On Wednesday, March 18, Israeli forces struck Iran’s South Pars gas complex, hitting onshore refinery units and storage tanks in Asaluyeh and offshore installations tied to the field. Iran responded rapidly with missile and drone attacks on sites in Saudi Arabia, the United Arab Emirates and Qatar’s Ras Laffan Industrial City — the world’s largest liquefied natural gas (LNG) export hub. QatarEnergy said Ras Laffan sustained “extensive damage.”
These were the first direct strikes on fossil fuel production and processing facilities since the conflict began on February 28. Until now, US and Israeli actions had largely avoided hitting energy infrastructure to limit the risk of reciprocal attacks on production sites.
US reaction and threats
President Donald Trump said on Truth Social that he “knew nothing about this particular attack,” while insisting Israel would not hit the gas field again unprovoked. He also warned that if Iran attacked Qatar again, the United States would respond with overwhelming force against the South Pars field.
Market and strategic impact
The strikes sharply escalated regional tensions and immediately unsettled global energy markets, sending oil and natural gas prices higher on fears that critical infrastructure had been targeted.
Shared reservoir, outsized significance
South Pars sits on a single, massive transboundary gas reservoir shared with Qatar’s North Dome (Qatar North) field. Together the two halves form the world’s largest gas field, holding roughly a third of known global gas reserves.
For Iran, damage to South Pars is first and foremost a domestic emergency. International sanctions have curtailed Iran’s export capacity, so most gas produced at South Pars is used internally, with the remainder exported to neighbors such as Iraq and Turkey. South Pars accounts for about 70% of Iran’s gas production and is key to energy supply and the national economy. A prolonged outage could cut output, aggravate local shortages and deepen rationing and blackouts, even though Iran sits atop some of the world’s largest proven gas and oil reserves.
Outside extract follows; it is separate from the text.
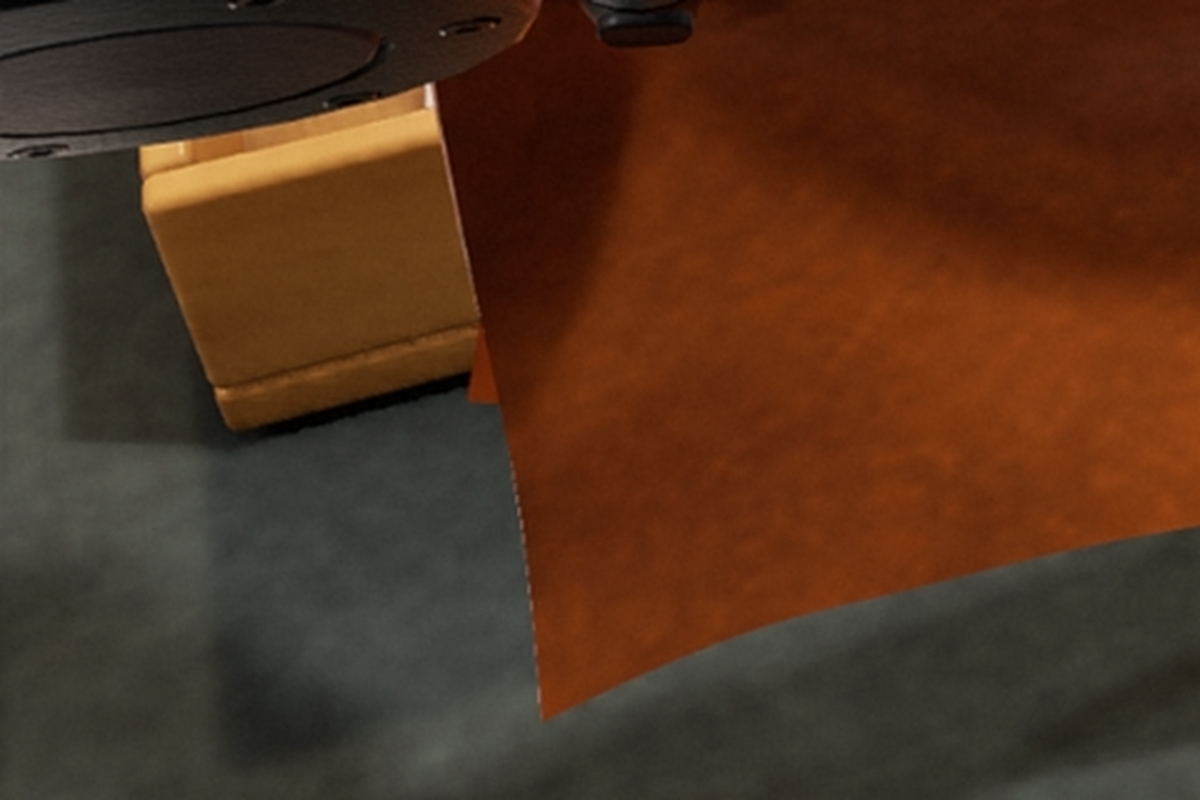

For Qatar and world markets, the consequences are broader. Qatar’s Ras Laffan complex — a nearly 300-square-kilometer industrial zone run by state-owned QatarEnergy with partners including ExxonMobil, TotalEnergies and Shell — is the cornerstone of the country’s LNG export capacity. Ras Laffan handles a large share of global LNG flows; damage or lengthy shutdowns there would reduce worldwide gas supplies and also disrupt helium production, a valuable byproduct used in semiconductors and other industries.
Wider disruption risks
Regional shipping has already been strained by an effective blockade of the Strait of Hormuz, limiting tanker movement out of the Persian Gulf. But attacks on upstream and processing facilities pose a different and potentially longer-lasting threat: repairs to damaged plants and offshore platforms can be technically complex and slow. Analysts say restoration could take months or even years depending on the scale of the damage, extending supply disruptions and keeping markets on edge.
Observers noted the significance of these strikes as the first direct hits on upstream facilities in the conflict. That shifts market concern from when shipping lanes might reopen to how long production itself will take to recover. The immediate market reaction — rising oil and gas prices — reflected those anxieties, and commentators pointed out the irony that attacks on energy infrastructure run counter to previous efforts by some parts of the US administration to ease upward pressure on prices.
The unfolding damage to South Pars and Ras Laffan adds a dangerous material dimension to a conflict that until recently was marked mainly by strikes on military and proxy targets. How long repairs take and whether attacks continue will help determine whether the incident is a temporary shock or the start of deeper, longer-term disruptions to global energy supplies.